I am not going to be my usual perky self today. Not when I am feeling like the last act of “Camille” and need to be well for work, not to mention for my date tomorrow night.
I came straight home from church yesterday, pausing only briefly after sacrament meeting to be set apart for my new calling. I feel reasonably confident that once my sinuses are no longer overreacting, I will be properly enthusiastic about the new adventure. I am the newest member of the ward activities committee. [The new guy says he loved that calling, because you can do all sorts of crazy things. Which would seem to be right up my alley.]
Bishop said he had also just received the paperwork to initiate my serving as a temple worker. I smiled blearily up at him. My spirit is jumping up and down and SQUEEEing. My body just wants to breathe. Or, alternatively, sleep.
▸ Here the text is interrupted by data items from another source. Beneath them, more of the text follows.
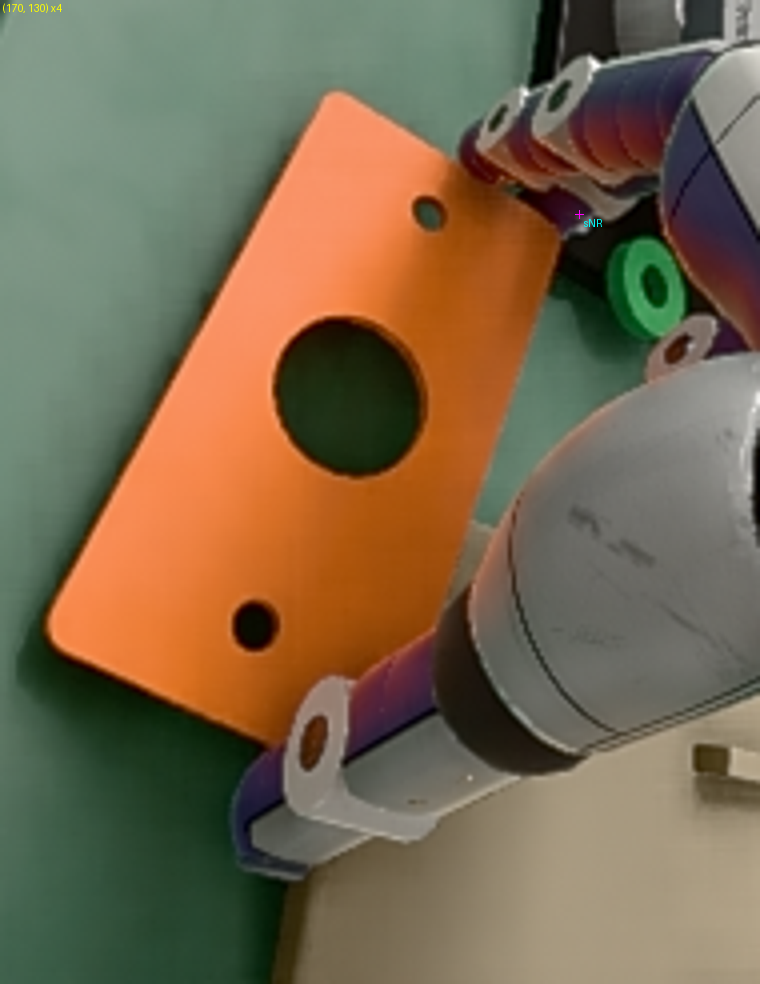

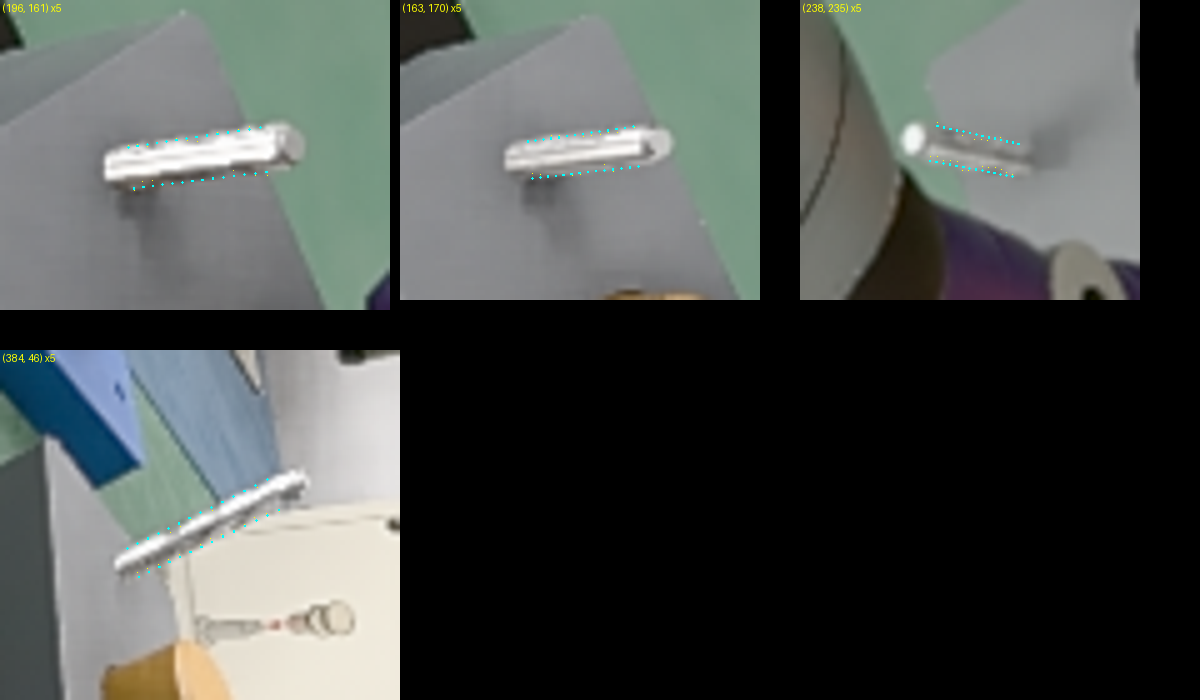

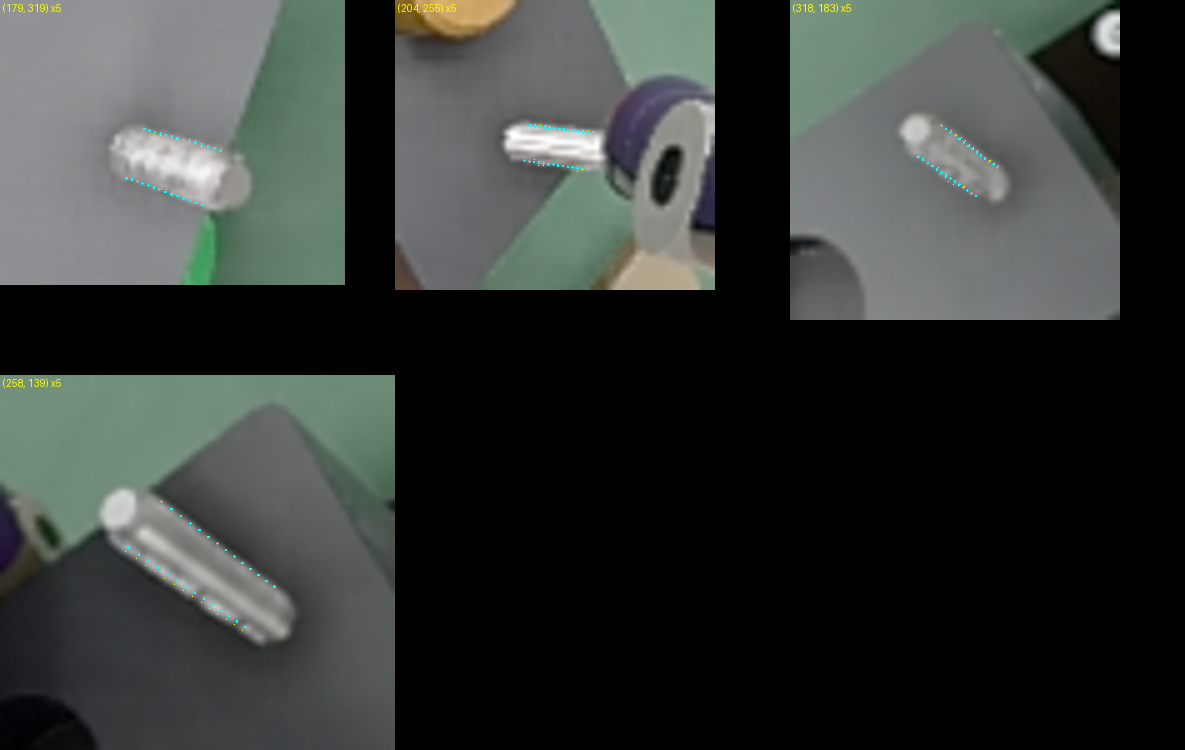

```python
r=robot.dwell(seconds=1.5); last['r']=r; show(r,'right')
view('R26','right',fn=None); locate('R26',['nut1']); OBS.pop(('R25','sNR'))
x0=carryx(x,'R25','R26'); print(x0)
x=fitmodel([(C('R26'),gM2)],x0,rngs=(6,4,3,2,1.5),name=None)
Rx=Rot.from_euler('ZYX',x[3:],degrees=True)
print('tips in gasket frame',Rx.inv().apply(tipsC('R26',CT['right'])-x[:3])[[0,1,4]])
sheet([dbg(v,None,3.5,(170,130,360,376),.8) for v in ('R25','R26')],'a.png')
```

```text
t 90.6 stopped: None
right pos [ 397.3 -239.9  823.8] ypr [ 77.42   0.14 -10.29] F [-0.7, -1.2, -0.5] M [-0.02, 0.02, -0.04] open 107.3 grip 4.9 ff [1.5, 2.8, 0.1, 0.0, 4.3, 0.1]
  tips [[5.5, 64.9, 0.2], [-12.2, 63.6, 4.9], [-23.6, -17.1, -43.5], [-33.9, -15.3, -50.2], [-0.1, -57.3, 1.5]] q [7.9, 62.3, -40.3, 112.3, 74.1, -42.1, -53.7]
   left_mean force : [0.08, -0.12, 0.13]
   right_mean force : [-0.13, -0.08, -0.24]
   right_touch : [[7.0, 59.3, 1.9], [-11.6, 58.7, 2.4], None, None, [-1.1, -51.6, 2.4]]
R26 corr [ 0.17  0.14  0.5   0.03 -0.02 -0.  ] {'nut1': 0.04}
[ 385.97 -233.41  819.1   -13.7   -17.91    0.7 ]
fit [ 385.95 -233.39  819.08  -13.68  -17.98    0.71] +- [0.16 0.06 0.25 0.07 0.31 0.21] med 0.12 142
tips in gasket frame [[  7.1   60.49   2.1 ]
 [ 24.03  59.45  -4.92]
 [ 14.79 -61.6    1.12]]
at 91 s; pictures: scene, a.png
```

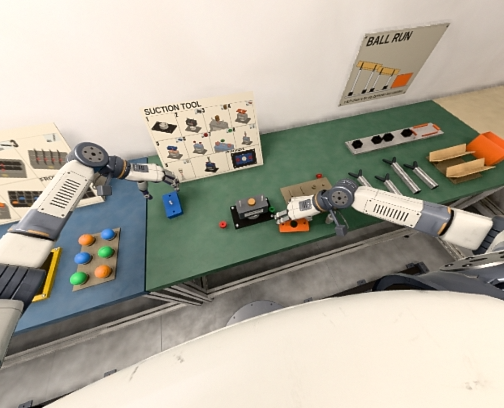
I finished the doll-sized purple cashmere cowl yesterday, before church. Then I grabbed three harmonious balls of laceweight yarn and fat needles and cast on for a cowl in human scale. I am using the teal Gloss Lace, the hunter green Shadow, and the moss green Alpaca Cloud, all from KnitPicks. I bought three skeins of Alpaca Cloud three or four years ago, but it is rather disappointing and wiry to knit with. I was hoping that by combining it with other yarns which I love, that wiriness would be tamed. Thus far, it would seem to have been inspiration. I do think that I will frog back and knit it up on size 8’s, rather than the 4’s which I am currently using. I want something that is loopy and drapes well, rather than something which will stand up to a Blue Norther in a couple of months.
The desired loopiness may perhaps be a homeopathic quality. I am feeling distinctly loopy myself this morning.
I was in bed by 5:30 last night, up again at 10:30, back to bed at 2:30, awake at 6:30. I do not have a sinus headache, for which I am immensely thankful, but my head feels as solid and dull as one of those tees for T-ball.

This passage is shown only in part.